Figuring out your best run cadence

Teaching yourself to run with a faster cadence will increase your speed and reduce your chance of injury.

| January 19, 2018 | TRAINING

Today's Triday comes to you in staccato steps. In the weeks following my injury, I worked harder on my run cadence (or stride rate - the amount of steps you take in a minute). And it was worth it! I'm in very good shape in January and I feel really light, which is always a good sign.

Getting used to holding a faster run cadence doesn't feel very good at the beginning, but it will get better, I promise. Typically, when you want to go faster, your body will typically try to increase the stride length. It's important, though, to get yourself to increase your cadence. For several reasons:

  • The time your foot is on the ground is shorter
  • You will put yourself in a better position and avoid a "sitting style" of running
  • You'll move towards a more midfoot landing (vs landing heel first)
  • The drive for your stride will come more from behind the body's center of gravity.

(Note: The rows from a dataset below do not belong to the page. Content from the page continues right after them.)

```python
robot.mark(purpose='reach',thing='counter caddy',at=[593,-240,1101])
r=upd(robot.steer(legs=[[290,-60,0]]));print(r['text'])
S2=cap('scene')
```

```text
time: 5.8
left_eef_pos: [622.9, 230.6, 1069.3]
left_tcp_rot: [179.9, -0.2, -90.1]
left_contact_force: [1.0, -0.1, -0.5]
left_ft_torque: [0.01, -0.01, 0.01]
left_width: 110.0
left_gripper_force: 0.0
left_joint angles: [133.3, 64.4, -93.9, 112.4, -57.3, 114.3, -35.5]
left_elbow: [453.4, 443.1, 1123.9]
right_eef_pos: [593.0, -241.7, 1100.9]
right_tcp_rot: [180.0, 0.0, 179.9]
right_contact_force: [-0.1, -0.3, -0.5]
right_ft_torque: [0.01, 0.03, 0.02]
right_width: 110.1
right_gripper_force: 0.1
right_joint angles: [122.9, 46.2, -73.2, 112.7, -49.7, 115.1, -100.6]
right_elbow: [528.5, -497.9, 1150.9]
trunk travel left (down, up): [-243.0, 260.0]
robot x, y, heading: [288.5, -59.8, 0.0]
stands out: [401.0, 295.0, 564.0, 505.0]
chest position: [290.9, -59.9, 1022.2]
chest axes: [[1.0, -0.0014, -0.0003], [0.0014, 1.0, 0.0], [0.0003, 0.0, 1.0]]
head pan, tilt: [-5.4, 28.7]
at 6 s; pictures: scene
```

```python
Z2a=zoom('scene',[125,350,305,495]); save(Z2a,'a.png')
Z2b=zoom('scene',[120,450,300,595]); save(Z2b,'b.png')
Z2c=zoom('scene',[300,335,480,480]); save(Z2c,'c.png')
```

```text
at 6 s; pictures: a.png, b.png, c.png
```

All of these factors will lead to less injury and more torso stability.

One way to increase your stride rate is to teach yourself to walk faster. If you can maintain a faster cadence at lower speeds, all the better - these are characteristics of good running technique. With just a few small changes you can make some dramatic improvements. I am now quite used to it and now set an alarm on my Garmin watch - as soon as my cadence drops below 180 / minute, I am automatically reminded to speed things up.

That worked very well for me, but it's important to remember, when you start, to control your pace - you tend to run faster and faster when you try to increase your cadence. As you get more used to it the new stride rate becomes easier - even at low speeds.